MCMC è un metodo popolare in statistica ed è stato ampiamente utilizzato nell’analisi bayesiana dalla metà degli anni ’50. L'idea di base di MCMC è quella di estrarre campioni dalla distribuzione a posteriori dei parametri di interesse per fare inferenze. Questo viene fatto costruendo una catena di Markov con una distribuzione stazionaria che si avvicina alla distribuzione a posteriori. I campioni ottenuti dalla catena possono essere utilizzati per stimare i parametri e fare inferenze sul processo sottostante.

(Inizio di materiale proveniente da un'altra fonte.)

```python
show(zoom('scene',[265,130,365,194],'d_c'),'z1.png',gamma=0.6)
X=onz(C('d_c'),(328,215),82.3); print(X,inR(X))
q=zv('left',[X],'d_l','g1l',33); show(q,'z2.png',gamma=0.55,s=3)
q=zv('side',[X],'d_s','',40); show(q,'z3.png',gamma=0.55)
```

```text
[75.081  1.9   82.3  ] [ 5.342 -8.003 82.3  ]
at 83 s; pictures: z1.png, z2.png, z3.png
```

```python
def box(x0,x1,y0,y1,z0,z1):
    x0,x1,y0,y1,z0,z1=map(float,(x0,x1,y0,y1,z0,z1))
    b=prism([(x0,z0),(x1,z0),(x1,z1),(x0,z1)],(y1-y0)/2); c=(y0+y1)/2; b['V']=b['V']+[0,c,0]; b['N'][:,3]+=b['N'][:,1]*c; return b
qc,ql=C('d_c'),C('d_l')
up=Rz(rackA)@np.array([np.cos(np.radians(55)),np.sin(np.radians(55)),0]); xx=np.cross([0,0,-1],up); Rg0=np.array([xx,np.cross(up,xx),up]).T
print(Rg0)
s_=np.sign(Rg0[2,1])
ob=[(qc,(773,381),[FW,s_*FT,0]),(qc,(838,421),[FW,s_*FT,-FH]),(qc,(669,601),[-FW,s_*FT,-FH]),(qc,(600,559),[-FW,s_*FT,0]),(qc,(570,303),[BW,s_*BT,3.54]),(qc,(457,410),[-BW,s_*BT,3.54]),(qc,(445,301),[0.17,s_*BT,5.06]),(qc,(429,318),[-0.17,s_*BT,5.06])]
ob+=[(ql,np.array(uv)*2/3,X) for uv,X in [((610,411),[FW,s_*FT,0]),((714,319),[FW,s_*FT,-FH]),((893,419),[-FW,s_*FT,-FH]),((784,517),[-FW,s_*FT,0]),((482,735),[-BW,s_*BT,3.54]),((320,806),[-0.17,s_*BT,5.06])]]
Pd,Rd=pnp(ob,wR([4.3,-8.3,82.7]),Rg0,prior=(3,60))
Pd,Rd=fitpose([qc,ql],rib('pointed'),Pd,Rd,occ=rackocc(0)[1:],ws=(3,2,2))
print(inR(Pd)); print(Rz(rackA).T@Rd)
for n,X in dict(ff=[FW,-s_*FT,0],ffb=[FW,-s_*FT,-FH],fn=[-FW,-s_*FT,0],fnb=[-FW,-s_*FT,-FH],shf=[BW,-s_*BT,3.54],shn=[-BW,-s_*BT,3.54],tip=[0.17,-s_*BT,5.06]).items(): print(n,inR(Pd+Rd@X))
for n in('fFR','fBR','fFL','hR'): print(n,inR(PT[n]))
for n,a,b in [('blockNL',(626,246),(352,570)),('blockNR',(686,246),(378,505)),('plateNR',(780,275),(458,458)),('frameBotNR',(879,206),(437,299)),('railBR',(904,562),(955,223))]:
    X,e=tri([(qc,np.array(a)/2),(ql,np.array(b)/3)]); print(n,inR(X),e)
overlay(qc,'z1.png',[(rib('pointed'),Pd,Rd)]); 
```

Oltre ad essere una tecnica potente in statistica, l'MCMC è stata applicata anche all'informatica. È stato utilizzato per l'ottimizzazione bayesiana, che è il processo di ottimizzazione di un insieme di parametri minimizzando il valore atteso di una funzione obiettivo. MCMC è stato utilizzato anche nell'intelligenza artificiale e nell'apprendimento automatico, dove è stato utilizzato per approssimare probabilità intrattabili.
Nel complesso, Markov Chain Monte Carlo (MCMC) è un potente metodo basato sulla simulazione che viene utilizzato in un'ampia varietà di aree per ottenere soluzioni approssimate a problemi complessi. È una tecnica popolare in statistica e, più recentemente, anche in informatica. Il metodo è particolarmente utile per approssimare probabilità intrattabili e può essere utilizzato per l'ottimizzazione bayesiana e altre attività di apprendimento automatico.